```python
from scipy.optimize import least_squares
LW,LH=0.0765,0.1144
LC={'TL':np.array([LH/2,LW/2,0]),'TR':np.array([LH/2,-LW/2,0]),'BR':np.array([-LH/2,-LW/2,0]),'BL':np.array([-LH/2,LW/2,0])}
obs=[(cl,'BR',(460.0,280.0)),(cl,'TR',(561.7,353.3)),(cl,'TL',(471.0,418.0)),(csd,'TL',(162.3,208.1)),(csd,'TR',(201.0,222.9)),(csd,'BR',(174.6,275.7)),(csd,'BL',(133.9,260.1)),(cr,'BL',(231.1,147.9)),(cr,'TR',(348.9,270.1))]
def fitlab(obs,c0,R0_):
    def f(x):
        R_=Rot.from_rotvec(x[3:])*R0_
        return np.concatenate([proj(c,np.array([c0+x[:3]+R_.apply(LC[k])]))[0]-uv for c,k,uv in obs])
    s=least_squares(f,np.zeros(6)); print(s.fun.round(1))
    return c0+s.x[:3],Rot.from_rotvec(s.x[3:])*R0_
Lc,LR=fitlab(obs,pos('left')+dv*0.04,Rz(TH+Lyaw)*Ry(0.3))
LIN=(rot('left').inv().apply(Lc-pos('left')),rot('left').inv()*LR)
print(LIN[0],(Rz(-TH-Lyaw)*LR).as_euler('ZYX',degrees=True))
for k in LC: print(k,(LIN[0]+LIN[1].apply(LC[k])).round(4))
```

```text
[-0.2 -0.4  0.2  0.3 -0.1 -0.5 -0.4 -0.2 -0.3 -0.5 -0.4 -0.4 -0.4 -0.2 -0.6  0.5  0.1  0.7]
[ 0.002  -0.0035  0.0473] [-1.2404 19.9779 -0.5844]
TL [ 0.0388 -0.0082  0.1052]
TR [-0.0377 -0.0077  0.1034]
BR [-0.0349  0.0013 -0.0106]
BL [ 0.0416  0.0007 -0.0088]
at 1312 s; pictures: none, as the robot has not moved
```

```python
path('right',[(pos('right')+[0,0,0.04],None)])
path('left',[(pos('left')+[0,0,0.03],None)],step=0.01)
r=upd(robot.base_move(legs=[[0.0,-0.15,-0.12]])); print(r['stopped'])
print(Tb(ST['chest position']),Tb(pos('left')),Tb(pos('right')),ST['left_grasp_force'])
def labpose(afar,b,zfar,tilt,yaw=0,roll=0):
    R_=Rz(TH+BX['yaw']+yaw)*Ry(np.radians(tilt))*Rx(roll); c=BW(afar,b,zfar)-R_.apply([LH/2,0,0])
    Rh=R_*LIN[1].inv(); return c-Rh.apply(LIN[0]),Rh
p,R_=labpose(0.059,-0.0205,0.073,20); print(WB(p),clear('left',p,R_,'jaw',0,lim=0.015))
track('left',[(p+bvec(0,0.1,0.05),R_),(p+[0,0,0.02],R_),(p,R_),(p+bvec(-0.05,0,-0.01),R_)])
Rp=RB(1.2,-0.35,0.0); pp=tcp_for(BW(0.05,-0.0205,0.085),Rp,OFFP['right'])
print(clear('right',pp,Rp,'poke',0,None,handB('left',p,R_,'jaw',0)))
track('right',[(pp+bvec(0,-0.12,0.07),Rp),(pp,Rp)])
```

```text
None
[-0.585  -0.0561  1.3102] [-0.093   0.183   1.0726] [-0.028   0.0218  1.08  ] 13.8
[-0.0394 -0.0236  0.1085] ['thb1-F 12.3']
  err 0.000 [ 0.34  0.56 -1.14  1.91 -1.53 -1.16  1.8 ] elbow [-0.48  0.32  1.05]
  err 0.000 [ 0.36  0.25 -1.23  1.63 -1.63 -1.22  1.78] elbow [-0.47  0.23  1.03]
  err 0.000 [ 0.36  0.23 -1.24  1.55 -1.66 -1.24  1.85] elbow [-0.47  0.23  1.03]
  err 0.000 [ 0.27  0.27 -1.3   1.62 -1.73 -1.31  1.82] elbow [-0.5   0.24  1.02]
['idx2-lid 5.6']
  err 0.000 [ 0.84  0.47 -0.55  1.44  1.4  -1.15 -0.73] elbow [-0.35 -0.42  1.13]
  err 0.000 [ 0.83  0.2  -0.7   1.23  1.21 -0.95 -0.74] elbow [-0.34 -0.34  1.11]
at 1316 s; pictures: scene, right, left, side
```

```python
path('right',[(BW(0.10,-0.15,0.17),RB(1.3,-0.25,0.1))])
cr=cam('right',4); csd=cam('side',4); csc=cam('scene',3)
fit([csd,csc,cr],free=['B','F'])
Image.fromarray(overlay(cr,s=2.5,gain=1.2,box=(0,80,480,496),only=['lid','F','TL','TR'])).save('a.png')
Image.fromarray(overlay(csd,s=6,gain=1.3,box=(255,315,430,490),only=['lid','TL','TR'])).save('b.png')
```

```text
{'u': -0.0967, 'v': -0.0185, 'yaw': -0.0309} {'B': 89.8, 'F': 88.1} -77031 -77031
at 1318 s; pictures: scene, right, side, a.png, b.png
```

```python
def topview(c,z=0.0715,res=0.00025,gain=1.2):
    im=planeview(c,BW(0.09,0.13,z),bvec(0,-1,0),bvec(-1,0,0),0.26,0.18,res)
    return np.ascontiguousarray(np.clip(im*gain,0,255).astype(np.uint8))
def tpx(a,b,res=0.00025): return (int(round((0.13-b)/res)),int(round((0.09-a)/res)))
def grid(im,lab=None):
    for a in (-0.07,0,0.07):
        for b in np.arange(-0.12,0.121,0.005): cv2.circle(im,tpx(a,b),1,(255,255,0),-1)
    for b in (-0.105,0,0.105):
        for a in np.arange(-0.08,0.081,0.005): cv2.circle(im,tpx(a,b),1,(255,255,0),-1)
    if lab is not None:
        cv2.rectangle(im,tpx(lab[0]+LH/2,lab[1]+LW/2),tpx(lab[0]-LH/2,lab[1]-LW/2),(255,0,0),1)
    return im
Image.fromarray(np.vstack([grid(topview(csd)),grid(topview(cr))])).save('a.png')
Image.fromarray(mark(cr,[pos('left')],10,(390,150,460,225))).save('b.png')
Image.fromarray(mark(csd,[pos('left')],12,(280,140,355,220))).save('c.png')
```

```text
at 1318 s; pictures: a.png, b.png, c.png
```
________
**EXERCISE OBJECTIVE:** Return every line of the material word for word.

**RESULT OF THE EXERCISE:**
```python
from scipy.optimize import least_squares
LW,LH=0.0765,0.1144
LC={'TL':np.array([LH/2,LW/2,0]),'TR':np.array([LH/2,-LW/2,0]),'BR':np.array([-LH/2,-LW/2,0]),'BL':np.array([-LH/2,LW/2,0])}
obs=[(cl,'BR',(460.0,280.0)),(cl,'TR',(561.7,353.3)),(cl,'TL',(471.0,418.0)),(csd,'TL',(162.3,208.1)),(csd,'TR',(201.0,222.9)),(csd,'BR',(174.6,275.7)),(csd,'BL',(133.9,260.1)),(cr,'BL',(231.1,147.9)),(cr,'TR',(348.9,270.1))]
def fitlab(obs,c0,R0_):
    def f(x):
        R_=Rot.from_rotvec(x[3:])*R0_
        return np.concatenate([proj(c,np.array([c0+x[:3]+R_.apply(LC[k])]))[0]-uv for c,k,uv in obs])
    s=least_squares(f,np.zeros(6)); print(s.fun.round(1))
    return c0+s.x[:3],Rot.from_rotvec(s.x[3:])*R0_
Lc,LR=fitlab(obs,pos('left')+dv*0.04,Rz(TH+Lyaw)*Ry(0.3))
LIN=(rot('left').inv().apply(Lc-pos('left')),rot('left').inv()*LR)
print(LIN[0],(Rz(-TH-Lyaw)*LR).as_euler('ZYX',degrees=True))
for k in LC: print(k,(LIN[0]+LIN[1].apply(LC[k])).round(4))
```

```text
[-0.2 -0.4  0.2  0.3 -0.1 -0.5 -0.4 -0.2 -0.3 -0.5 -0.4 -0.4 -0.4 -0.2 -0.6  0.5  0.1  0.7]
[ 0.002  -0.0035  0.0473] [-1.2404 19.9779 -0.5844]
TL [ 0.0388 -0.0082  0.1052]
TR [-0.0377 -0.0077  0.1034]
BR [-0.0349  0.0013 -0.0106]
BL [ 0.0416  0.0007 -0.0088]
at 1312 s; pictures: none, as the robot has not moved
```

```python
path('right',[(pos('right')+[0,0,0.04],None)])
path('left',[(pos('left')+[0,0,0.03],None)],step=0.01)
r=upd(robot.base_move(legs=[[0.0,-0.15,-0.12]])); print(r['stopped'])
print(Tb(ST['chest position']),Tb(pos('left')),Tb(pos('right')),ST['left_grasp_force'])
def labpose(afar,b,zfar,tilt,yaw=0,roll=0):
    R_=Rz(TH+BX['yaw']+yaw)*Ry(np.radians(tilt))*Rx(roll); c=BW(afar,b,zfar)-R_.apply([LH/2,0,0])
    Rh=R_*LIN[1].inv(); return c-Rh.apply(LIN[0]),Rh
p,R_=labpose(0.059,-0.0205,0.073,20); print(WB(p),clear('left',p,R_,'jaw',0,lim=0.015))
track('left',[(p+bvec(0,0.1,0.05),R_),(p+[0,0,0.02],R_),(p,R_),(p+bvec(-0.05,0,-0.01),R_)])
Rp=RB(1.2,-0.35,0.0); pp=tcp_for(BW(0.05,-0.0205,0.085),Rp,OFFP['right'])
print(clear('right',pp,Rp,'poke',0,None,handB('left',p,R_,'jaw',0)))
track('right',[(pp+bvec(0,-0.12,0.07),Rp),(pp,Rp)])
```

```text
None
[-0.585  -0.0561  1.3102] [-0.093   0.183   1.0726] [-0.028   0.0218  1.08  ] 13.8
[-0.0394 -0.0236  0.1085] ['thb1-F 12.3']
  err 0.000 [ 0.34  0.56 -1.14  1.91 -1.53 -1.16  1.8 ] elbow [-0.48  0.32  1.05]
  err 0.000 [ 0.36  0.25 -1.23  1.63 -1.63 -1.22  1.78] elbow [-0.47  0.23  1.03]
  err 0.000 [ 0.36  0.23 -1.24  1.55 -1.66 -1.24  1.85] elbow [-0.47  0.23  1.03]
  err 0.000 [ 0.27  0.27 -1.3   1.62 -1.73 -1.31  1.82] elbow [-0.5   0.24  1.02]
['idx2-lid 5.6']
  err 0.000 [ 0.84  0.47 -0.55  1.44  1.4  -1.15 -0.73] elbow [-0.35 -0.42  1.13]
  err 0.000 [ 0.83  0.2  -0.7   1.23  1.21 -0.95 -0.74] elbow [-0.34 -0.34  1.11]
at 1316 s; pictures: scene, right, left, side
```

```python
path('right',[(BW(0.10,-0.15,0.17),RB(1.3,-0.25,0.1))])
cr=cam('right',4); csd=cam('side',4); csc=cam('scene',3)
fit([csd,csc,cr],free=['B','F'])
Image.fromarray(overlay(cr,s=2.5,gain=1.2,box=(0,80,480,496),only=['lid','F','TL','TR'])).save('a.png')
Image.fromarray(overlay(csd,s=6,gain=1.3,box=(255,315,430,490),only=['lid','TL','TR'])).save('b.png')
```

```text
{'u': -0.0967, 'v': -0.0185, 'yaw': -0.0309} {'B': 89.8, 'F': 88.1} -77031 -77031
at 1318 s; pictures: scene, right, side, a.png, b.png
```

```python
def topview(c,z=0.0715,res=0.00025,gain=1.2):
    im=planeview(c,BW(0.09,0.13,z),bvec(0,-1,0),bvec(-1,0,0),0.26,0.18,res)
    return np.ascontiguousarray(np.clip(im*gain,0,255).astype(np.uint8))
def tpx(a,b,res=0.00025): return (int(round((0.13-b)/res)),int(round((0.09-a)/res)))
def grid(im,lab=None):
    for a in (-0.07,0,0.07):
        for b in np.arange(-0.12,0.121,0.005): cv2.circle(im,tpx(a,b),1,(255,255,0),-1)
    for b in (-0.105,0,0.105):
        for a in np.arange(-0.08,0.081,0.005): cv2.circle(im,tpx(a,b),1,(255,255,0),-1)
    if lab is not None:
        cv2.rectangle(im,tpx(lab[0]+LH/2,lab[1]+LW/2),tpx(lab[0]-LH/2,lab[1]-LW/2),(255,0,0),1)
    return im
Image.fromarray(np.vstack([grid(topview(csd)),grid(topview(cr))])).save('a.png')
Image.fromarray(mark(cr,[pos('left')],10,(390,150,460,225))).save('b.png')
Image.fromarray(mark(csd,[pos('left')],12,(280,140,355,220))).save('c.png')
```

```text
at 1318 s; pictures: a.png, b.png, c.png
```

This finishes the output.